Les Grandes Déconvenues - Romain Bertrand
Romain Bertrand
Paris, Seuil (L'Univers historique), 2024, 384 p.
On dit que la France, au XVIe siècle, a manqué son rendez-vous avec le Monde, puisqu’elle n’aurait pris aucune part à l’épopée de l’exploration des sociétés lointaines – flirtant avec le Brésil, mais boudant l’Asie. Pourtant, deux capitaines dieppois, Jean et Raoul Parmentier, conduisent jusqu’à l’île de Sumatra, en 1529, deux nefs de fort tonnage. Ils en ramènent des plaies, des bosses et un peu de poivre. Aujourd’hui oubliée, leur navigation fut érigée au XIXe siècle en preuve incontestable d’une contribution française glorieuse à la geste des Grandes découvertes. C’est toute la Renaissance occidentale qui aurait débarqué, sous pavillon tricolore, en Insulinde. La fable est flatteuse pour l’idée que nous nous sommes longtemps faite de nous-mêmes comme de pionniers, voire de missionnaires de la « modernité ». Il n’est pas certain qu’elle résiste à l’examen. Menée en archives et dans les méandres des chroniques, l’enquête oblige à s’intéresser d’un même mouvement au monde des marins normands et à celui des négociants malais, à la cour de François Ier et à celle du sultan de Tiku, à la poésie mariale du « Puy » de Rouen et à celle des maîtres de mystique musulmans.
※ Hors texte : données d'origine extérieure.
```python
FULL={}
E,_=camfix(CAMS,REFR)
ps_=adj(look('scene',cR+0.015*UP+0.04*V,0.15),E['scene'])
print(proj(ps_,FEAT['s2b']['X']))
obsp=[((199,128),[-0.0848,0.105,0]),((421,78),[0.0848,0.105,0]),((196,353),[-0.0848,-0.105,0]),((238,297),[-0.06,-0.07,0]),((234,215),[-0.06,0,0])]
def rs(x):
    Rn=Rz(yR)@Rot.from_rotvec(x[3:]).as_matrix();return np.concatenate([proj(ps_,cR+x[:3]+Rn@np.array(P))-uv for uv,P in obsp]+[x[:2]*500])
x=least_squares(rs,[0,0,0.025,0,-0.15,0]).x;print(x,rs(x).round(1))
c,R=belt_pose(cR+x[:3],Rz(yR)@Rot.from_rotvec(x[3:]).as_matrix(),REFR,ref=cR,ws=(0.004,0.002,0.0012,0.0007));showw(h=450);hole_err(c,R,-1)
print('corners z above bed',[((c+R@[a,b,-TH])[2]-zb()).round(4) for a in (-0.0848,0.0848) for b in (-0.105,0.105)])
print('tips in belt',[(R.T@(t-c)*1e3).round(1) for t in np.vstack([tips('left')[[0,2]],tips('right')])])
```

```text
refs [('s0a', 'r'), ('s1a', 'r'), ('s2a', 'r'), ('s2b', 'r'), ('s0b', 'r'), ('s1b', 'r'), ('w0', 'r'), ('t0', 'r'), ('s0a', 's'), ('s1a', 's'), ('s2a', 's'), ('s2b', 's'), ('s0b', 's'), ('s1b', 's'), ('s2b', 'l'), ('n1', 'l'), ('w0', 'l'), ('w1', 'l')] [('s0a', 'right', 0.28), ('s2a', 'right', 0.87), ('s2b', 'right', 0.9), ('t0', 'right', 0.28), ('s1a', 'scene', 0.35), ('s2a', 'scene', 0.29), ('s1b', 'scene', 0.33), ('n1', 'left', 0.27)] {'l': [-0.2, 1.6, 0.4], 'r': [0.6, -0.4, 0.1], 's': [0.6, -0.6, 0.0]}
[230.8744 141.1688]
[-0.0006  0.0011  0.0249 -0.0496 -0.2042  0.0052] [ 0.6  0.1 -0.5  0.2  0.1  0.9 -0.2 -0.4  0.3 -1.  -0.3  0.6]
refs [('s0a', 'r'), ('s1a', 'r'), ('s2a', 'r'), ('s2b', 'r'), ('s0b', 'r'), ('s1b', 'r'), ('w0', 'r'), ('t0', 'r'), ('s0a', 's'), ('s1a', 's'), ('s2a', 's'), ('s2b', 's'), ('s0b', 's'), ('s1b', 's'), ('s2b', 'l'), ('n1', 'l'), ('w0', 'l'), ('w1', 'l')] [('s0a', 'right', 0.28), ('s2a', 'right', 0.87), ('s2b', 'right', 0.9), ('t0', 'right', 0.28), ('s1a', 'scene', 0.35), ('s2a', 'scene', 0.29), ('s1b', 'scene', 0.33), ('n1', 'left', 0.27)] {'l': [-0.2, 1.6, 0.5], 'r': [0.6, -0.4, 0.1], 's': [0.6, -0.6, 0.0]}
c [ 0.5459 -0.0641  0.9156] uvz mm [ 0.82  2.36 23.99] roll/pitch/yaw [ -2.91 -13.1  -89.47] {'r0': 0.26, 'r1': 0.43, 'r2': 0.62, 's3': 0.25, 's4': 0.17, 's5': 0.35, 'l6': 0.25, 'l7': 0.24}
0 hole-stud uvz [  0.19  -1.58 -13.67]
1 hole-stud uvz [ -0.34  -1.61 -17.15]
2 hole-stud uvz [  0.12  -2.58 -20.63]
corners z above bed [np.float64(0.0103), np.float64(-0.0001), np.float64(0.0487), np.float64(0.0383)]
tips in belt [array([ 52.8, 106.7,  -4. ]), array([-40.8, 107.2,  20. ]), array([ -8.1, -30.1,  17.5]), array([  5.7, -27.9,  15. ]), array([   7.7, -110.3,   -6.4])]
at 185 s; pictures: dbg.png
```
Ce qui se joue alors le long du troisième parallèle, lorsque les Dieppois font relâche à Sumatra, ne se comprend qu’à condition de rouvrir les portes de la comparaison – entre l’Europe et l’Asie du Sud-Est aussi bien qu’entre le savoir des « gens de mer » et celui des érudits. En nous aidant à contempler, défardées, nos grandes déconvenues, cette traversée nous invite à penser la « modernité » au pluriel et la Renaissance au conditionnel.